To treat our employees like consumers in our digital age

The digital revolution has brought about a new paradigm of personalisation whereby consumers are offered products and services tailored to their specific consumer profile. By using their favourite apps, they produce data and feed algorithms that make it possible to create unique tailor-made interfaces. Yet HR processes have often remained untouched by this revolution: they treat employees like “assets”, a homogeneous lump of interchangeable commodities. “Processes treat people as things, not humans.

Applied to HR, the digital revolution means the one-size-fits-all approach to employee management must be abandoned. HR leaders ought to develop a deeper level of insight into their people and design new policies centred on their ‘users’. Quantitative surveys and qualitative research can help HR become more user-centric. HR has a lot to learn from marketing!

We need to put the ‘human’ back into HR

“Whenever we in HR face a challenge, we typically create a process in response”. We tend to use more jargon and acronyms in times of crisis. The more employees need humanity, the less human HR departments actually are. In his book, Dan Pink showed that we humans are largely motivated at work by three things:

  • autonomy,
  • mastery,
  • and meaning (a connection to something bigger than ourselves).

Whenever we in HR face a challenge, we create a process in response. The more employees need humanity, the less human HR departments actually are.

Yet we continuously use the wrong levers, like money, to motivate our employees. Intrinsic motivators (autonomy, mastery and meaning) are more powerful than extrinsic ones like money. That’s why bonuses provide negative incentives: they discourage teamwork and encourage the wrong kind of motivation. Rewarding only individual behaviour leads to less collaboration, a lack of willingness to help others, more isolation, and more selfishness. Individual rewards will be pursued by employees at the expense of the company’s general interest.

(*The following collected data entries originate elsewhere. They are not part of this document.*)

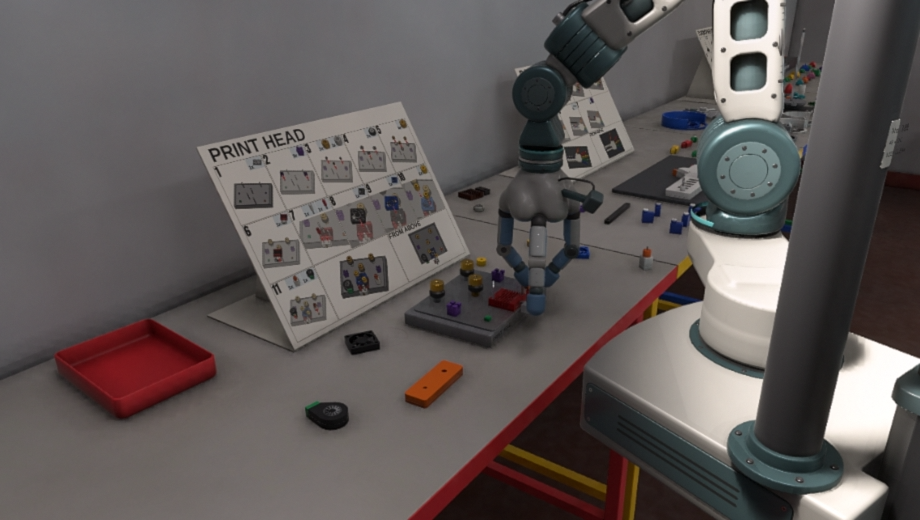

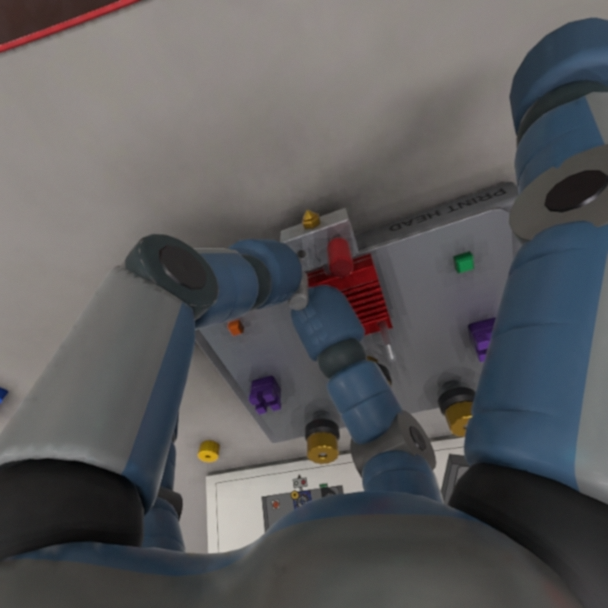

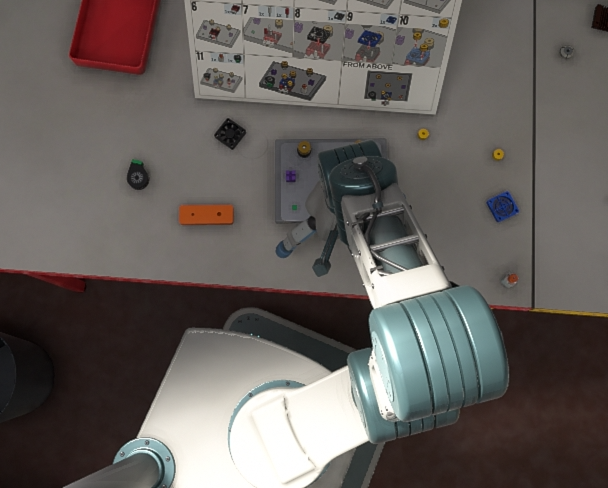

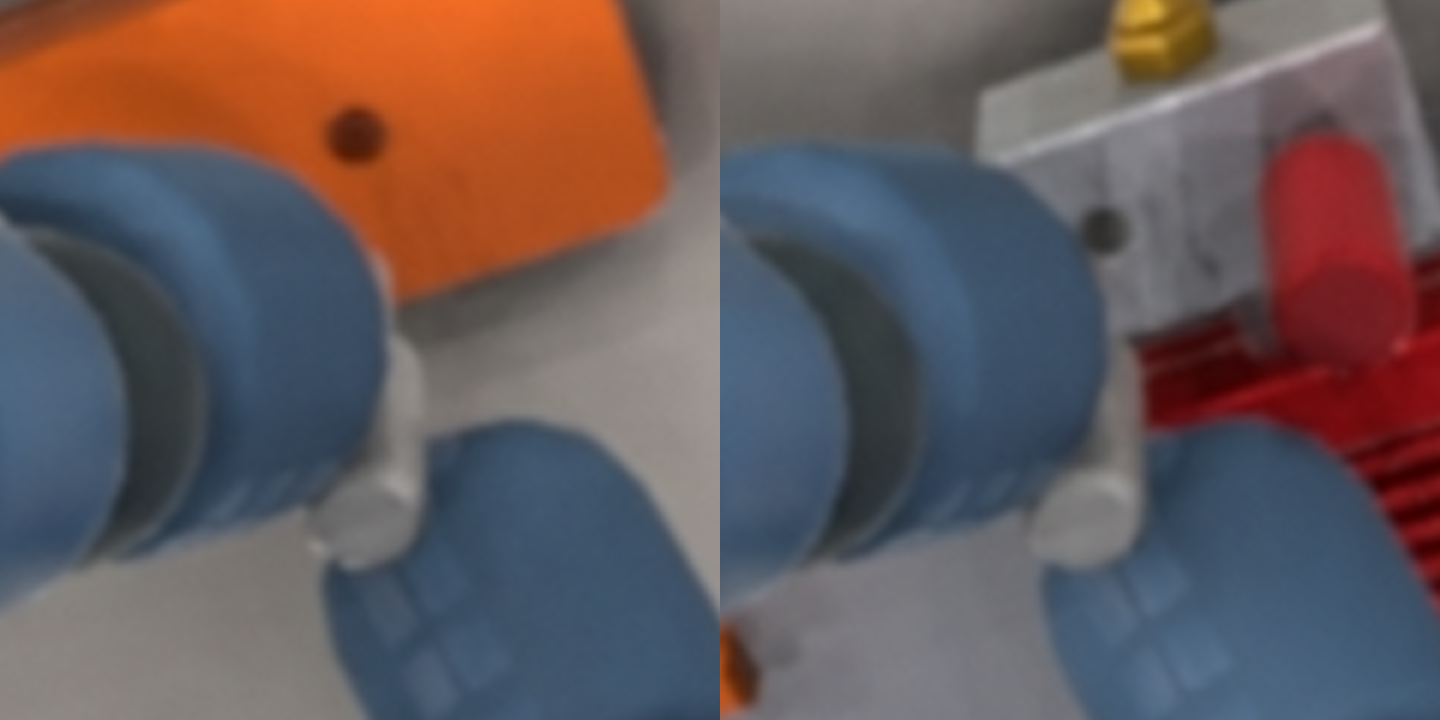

Making HR more human will require better leaders. Tomorrow’s leaders will need to become more resilient (confident and resourceful in an uncertain world), engaged (able to motivate people to be the very best they can be), curious (to find new ways of doing things), insightful (to spot connections between people or ideas) and humble(to foster trust).

Tomorrow’s leaders will need to become more resilient, engaged, curious, insightful and humble.

Lastly, more human HR policies require more honest relationships between employees and their managers. As explained by LinkedIn founder Reid Hoffman in his book The Alliance, the traditional employee-employer relationship is usually based on a series of dishonest conversations. Companies expect loyalty without committing to providing secure jobs in return, and employees leave as soon as something better comes along. “What a refreshingly adult-to-adult conversation it would be if a manager and an employee were able to sit down and have an open discussion in which both sides acknowledged the relationship would probably last a certain number of years and no more.”

How you can transform your HR department

  • Build a strong quantitative and qualitative case for changing your HR processes.
  • Develop a positive, trustful employer brand and build a two-way community of willing potential employees.
  • Trust your employees and design all your policies from their perspective.
  • Understand we all need an overarching to feel truly engaged with our work.
  • Speak like a human and drop all business jargon in your communication with the team.
  • Encourage mobility: create an environment in which people are free to move upwards, sideways, and even downwards, and encourage work rotations.
  • Recognise the different needs of your employees at various times in their lives.
  • Abandon the one-size-fits-all approach to leadership development and stop promoting highly skilled technical people into leadership roles for which they are ill-equipped.
  • Focus more on the collective strengths of the team than simply on the individual: strong teams are what make a healthy, successful business thrive.